Even students who say they had 10 years of school before coming to the United States sometimes show very limited reading and writing skills in their native languages.

“If a kid has gone to school for four years in Long Island or Westchester, you’d assume there are certain things he can do,” Ms. Sampson said. “But when one of our students says, ‘I went to school for four years,’ it doesn’t mean the same thing because he may not have had the same rigor or consistency.”

Mahmood Ghaleb, a gregarious 14-year-old who aspires to be an airline pilot or a police officer, said the school he attended for three years in Yemen had one grade and broken windows, and was nothing like school here. “Here I learn lot of things,” he said. “In Yemen I learn nothing.”

In many ways, Ms. Sampson’s classroom at Liberty is like any other high school classroom, with computers on the sides, maps of the world up front and backpacks stowed under the desks.

But there are alphabet letters above the chalkboard — uppercase and lowercase — each with illustrations: lions, rabbits, zebras.

Ms. Sampson begins with the basics, including how to write the letters of the alphabet, what they sound like, how to make simple words, when to use capital letters. She and others reject using primers made for kindergarten or first grade, believing that these are uninteresting to their older students. Instead, the teachers often build their lessons around the students themselves.

In the third week of class, Ms. Sampson unfolded an oversize New York City subway map and talked to the students about the boroughs where they live (the Bronx, Brooklyn and Manhattan), how to pronounce them, and what trains they take to school.

Even in gym, language is emphasized.

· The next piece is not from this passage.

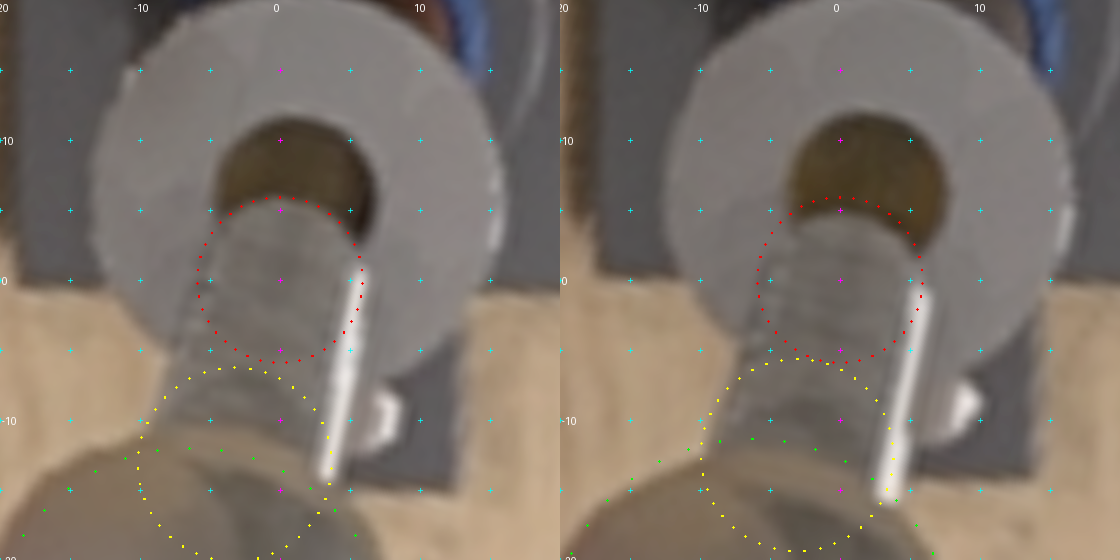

One morning, students from the literacy program sat in orderly rows on the floor and labeled a skeleton’s bones: heels, shins, jaws, elbows. In later classes, they will learn about equipment and exercises.

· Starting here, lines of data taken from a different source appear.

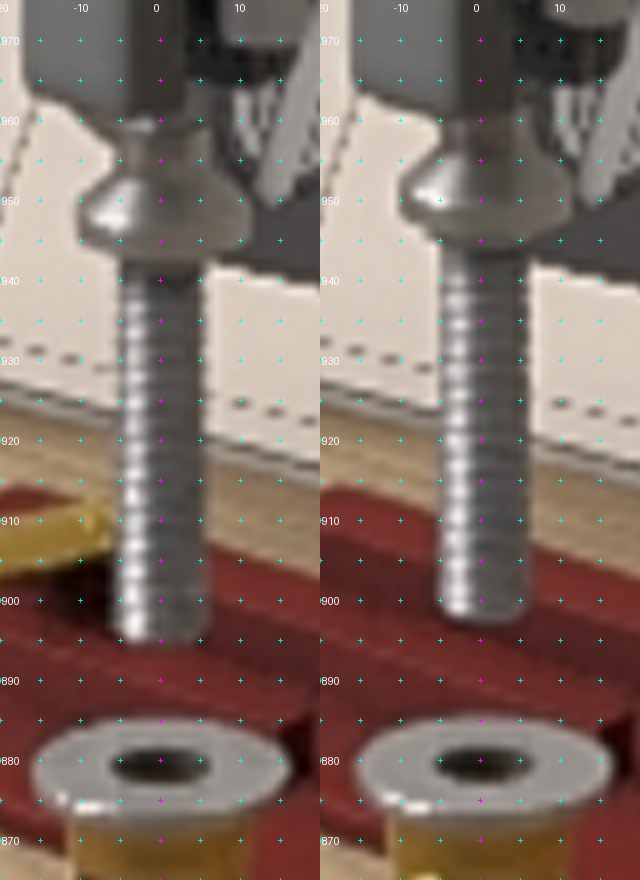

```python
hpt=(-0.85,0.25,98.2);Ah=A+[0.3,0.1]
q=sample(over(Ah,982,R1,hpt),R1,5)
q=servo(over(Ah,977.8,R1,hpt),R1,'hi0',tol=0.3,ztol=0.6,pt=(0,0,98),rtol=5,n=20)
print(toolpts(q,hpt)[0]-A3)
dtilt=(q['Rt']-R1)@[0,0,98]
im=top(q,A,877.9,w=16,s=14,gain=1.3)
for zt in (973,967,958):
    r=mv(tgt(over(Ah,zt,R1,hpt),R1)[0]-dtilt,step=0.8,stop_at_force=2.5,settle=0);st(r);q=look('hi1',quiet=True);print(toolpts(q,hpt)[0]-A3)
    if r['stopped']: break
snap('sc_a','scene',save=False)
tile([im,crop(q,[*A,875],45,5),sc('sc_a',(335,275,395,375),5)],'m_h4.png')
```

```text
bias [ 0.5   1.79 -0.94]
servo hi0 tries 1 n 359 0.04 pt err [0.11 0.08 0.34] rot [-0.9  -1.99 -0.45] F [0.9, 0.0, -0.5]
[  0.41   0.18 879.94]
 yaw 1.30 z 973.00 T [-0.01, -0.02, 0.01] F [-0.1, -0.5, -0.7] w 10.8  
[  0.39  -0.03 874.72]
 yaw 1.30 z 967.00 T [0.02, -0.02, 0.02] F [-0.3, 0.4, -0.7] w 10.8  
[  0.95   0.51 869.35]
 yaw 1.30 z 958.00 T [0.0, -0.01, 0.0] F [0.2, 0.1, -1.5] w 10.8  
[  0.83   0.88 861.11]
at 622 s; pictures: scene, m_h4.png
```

“We realized that when our students left us, they were flunking gym in their new schools because they didn’t understand the instructions,” said Bruce Schnur, the principal of Liberty. “Stand up. Sit down. What a whistle means.”

In three or four semesters, some students make rapid progress, mastering some spoken and written English and beginning to use standard textbooks for students their age.

When the students get to the third step in the literacy program, taught by Katie Farrell, the focus is on preparing them to move out of Liberty and survive, like fledglings being pushed out of the nest.

“The goal is to help them make the transition to regular high school, where they will have to deal with big fat American textbooks and with teachers who are not going to cut them a lot of slack for being non-native English speakers and not highly literate,” Ms. Farrell said.

She feeds them coping skills to help them through the long, dense chapters of the world history textbook they are starting: how to preview a chapter, how to think about questions they might want to answer, how to figure out the meanings of unfamiliar words from the context.

The literacy program recently developed relationships with the high schools that take its students. But the new emphasis on the tough state Regents exams is making some schools less receptive; they fear that such students may not be able to pass these required tests and graduate.

It is difficult to find data on what happens to immigrant students when they start out so far behind, and Liberty has not tracked its students in any systematic way. The teachers know that some students drop out after a year or two. Others have enough of a start and enough grit to graduate. And there are the occasional tales of students who make it to — and through — college, like the Ethiopian boy who swam a river to escape the fighting and was captured before he made his way to New York. But they do not expect miracles.

“What we want for them is to be good enough to stand as good a chance as anyone else,” Ms. Sampson said. “If we don’t give them a chance, we are closing doors in their face.”